The gold market rallied on Thursday, as the jobs number in the US had disappointed traders, with an addition of just 54,000 jobs in June. The United States will be on holiday for Friday, so be aware of the liquidity issues.
The gold market has rallied a bit during the trading session on Thursday as we are reacting to the jobs number in the United States on Thursday, because Friday of course is a holiday in America, which will greatly influence liquidity and the trading times of the gold futures market, so keep that in mind.
That being said, this is a market that looks like it is going to try to test the $4,200 level, which is a large round psychologically significant figure that traders will be interested in, and I personally am watching this to see if there is any follow through because despite the fact that the non-farm payroll announcement disappointed with an addition of only 54,000 jobs last month, the reality is that we still have a long way to go before anything changes.
Breaking above the $4,200 level opens up the possibility of a move to the 200-day EMA, but if we show signs of exhaustion, I think the $4,000 level ends up being a bit of a floor.

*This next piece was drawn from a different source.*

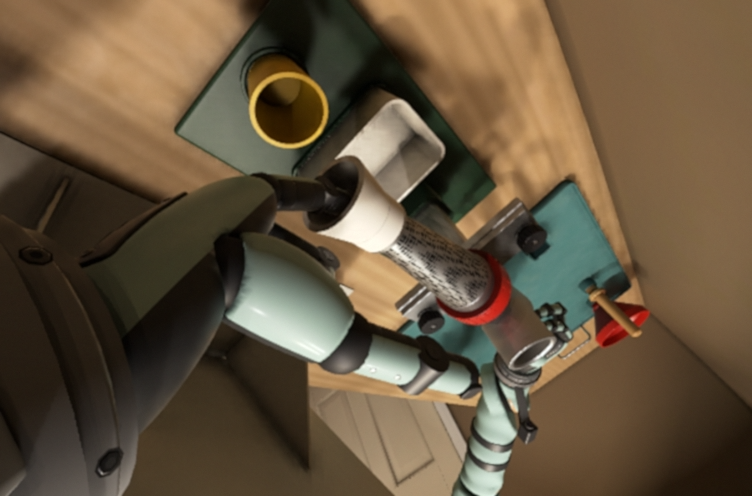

Breaking below $3,900 to me at least opens up the possibility of gold dropping down to the $3,500 level.
Rates remain elevated, which is a drag on gold as it is a non-yielding asset, and as long as that is the case, the upside in the gold market is probably somewhat limited in this environment. With this, signs of exhaustion might be what I am looking for, as I am still not convinced that this is anything more than a technical bounce.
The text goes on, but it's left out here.